La esperanza no se pierde nunca, el futbolista nunca deja de pensar en un futuro mejor que garantice la grandeza deportiva o en el mínimo caso, un sueldo estable. “Lo que quisiéramos es solo un poco de estabilidad, es muy duro estar en un país que no es el tuyo, lejos de tu familia, de tus amigos, de tu comida y sin dinero” cuentan los colombianos que además de practicar fútbol intentan construir una máquina para tele transportar lo que más añoran de su terruño, “quisiéramos tener una máquina que nos trajera a nuestras familias y un poquito de comidita colombiana, es triste ir a los estadios y saber que nadie está ahí para apoyarte, vemos a los familiares de nuestros compañeros y nosotros estamos solos”.

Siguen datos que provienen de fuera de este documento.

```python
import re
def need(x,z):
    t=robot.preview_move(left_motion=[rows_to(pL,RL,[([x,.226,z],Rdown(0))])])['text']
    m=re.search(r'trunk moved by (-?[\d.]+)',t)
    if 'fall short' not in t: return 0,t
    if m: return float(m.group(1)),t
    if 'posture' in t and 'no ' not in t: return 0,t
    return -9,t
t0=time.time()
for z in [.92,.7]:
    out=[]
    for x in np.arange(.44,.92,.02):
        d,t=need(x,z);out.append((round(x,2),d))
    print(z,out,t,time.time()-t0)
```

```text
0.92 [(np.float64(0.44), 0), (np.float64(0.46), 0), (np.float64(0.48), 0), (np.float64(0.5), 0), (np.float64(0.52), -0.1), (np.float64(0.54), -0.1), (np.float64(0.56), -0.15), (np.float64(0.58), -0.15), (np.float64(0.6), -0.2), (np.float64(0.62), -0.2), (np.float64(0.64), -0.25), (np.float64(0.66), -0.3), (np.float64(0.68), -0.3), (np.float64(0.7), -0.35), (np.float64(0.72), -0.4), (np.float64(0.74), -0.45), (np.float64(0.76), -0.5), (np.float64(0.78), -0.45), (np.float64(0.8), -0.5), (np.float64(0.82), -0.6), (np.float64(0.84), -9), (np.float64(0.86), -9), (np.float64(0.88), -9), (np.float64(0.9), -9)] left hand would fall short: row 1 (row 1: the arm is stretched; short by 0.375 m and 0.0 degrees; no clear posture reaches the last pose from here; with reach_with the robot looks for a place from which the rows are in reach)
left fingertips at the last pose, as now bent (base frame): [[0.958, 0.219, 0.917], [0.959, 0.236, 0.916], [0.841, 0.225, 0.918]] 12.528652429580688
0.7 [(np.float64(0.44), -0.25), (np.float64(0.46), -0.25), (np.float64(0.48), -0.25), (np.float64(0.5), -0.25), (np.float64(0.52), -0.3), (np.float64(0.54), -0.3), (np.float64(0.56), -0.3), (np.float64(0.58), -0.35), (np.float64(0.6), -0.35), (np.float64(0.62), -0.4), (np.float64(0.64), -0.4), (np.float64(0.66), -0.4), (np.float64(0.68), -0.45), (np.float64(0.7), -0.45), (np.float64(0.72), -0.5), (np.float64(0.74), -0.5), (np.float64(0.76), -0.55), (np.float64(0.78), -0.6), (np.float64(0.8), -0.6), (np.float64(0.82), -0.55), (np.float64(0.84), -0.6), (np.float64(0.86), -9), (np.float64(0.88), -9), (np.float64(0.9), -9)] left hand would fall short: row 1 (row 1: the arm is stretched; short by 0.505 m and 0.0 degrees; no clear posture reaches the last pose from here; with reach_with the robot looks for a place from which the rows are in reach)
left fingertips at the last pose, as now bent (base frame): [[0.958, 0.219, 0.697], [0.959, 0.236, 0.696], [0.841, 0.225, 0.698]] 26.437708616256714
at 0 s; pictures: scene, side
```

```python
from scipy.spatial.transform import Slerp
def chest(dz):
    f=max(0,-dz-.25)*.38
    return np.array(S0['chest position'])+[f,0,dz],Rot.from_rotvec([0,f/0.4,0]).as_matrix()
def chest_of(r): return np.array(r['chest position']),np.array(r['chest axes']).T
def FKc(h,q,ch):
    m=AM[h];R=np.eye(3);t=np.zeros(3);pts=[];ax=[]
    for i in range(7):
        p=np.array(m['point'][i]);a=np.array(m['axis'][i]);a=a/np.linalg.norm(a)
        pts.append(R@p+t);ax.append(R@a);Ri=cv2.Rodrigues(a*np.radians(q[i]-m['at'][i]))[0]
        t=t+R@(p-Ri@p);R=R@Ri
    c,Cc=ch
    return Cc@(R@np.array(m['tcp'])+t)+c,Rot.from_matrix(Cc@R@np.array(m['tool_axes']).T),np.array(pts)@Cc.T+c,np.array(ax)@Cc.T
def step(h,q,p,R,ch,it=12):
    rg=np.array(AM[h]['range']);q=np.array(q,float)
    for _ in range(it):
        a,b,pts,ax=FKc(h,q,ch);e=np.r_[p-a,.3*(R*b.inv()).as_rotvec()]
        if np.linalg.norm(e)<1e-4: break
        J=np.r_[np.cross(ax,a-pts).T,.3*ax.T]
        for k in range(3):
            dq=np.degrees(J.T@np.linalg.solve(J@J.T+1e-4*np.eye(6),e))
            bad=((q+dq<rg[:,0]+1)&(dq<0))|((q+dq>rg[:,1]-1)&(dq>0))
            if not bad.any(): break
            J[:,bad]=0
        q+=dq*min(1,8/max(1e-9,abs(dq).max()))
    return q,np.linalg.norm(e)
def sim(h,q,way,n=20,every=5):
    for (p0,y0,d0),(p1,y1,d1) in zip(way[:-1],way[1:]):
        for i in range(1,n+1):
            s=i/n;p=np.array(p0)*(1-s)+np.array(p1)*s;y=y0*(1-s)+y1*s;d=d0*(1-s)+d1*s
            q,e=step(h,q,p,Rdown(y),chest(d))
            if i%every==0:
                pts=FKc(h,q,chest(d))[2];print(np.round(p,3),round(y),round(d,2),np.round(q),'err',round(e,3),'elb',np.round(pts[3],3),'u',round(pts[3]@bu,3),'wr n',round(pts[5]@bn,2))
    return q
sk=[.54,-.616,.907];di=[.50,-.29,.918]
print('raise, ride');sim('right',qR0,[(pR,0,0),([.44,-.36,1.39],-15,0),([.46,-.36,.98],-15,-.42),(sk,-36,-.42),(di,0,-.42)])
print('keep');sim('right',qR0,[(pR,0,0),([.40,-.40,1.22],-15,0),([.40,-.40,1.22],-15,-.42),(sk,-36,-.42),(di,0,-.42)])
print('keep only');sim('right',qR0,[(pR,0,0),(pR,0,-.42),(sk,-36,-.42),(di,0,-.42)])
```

“No nos podemos quejar, estamos vivos y tenemos comida, pero por sobre todas las cosas podemos jugar fútbol” dice Brandon que espera la suerte les sonría pronto y que los Dioses del fútbol les iluminen el camino.

Cuando el sol se encuentra cerca del poniente, los dos colombianos que representan al San Francisco de Masachapa, esperan que desde el mar surja, mientras caminan por la costa, un rayito de ilusión que los empuje a continuar con el sueño de vivir y de jugar al fútbol.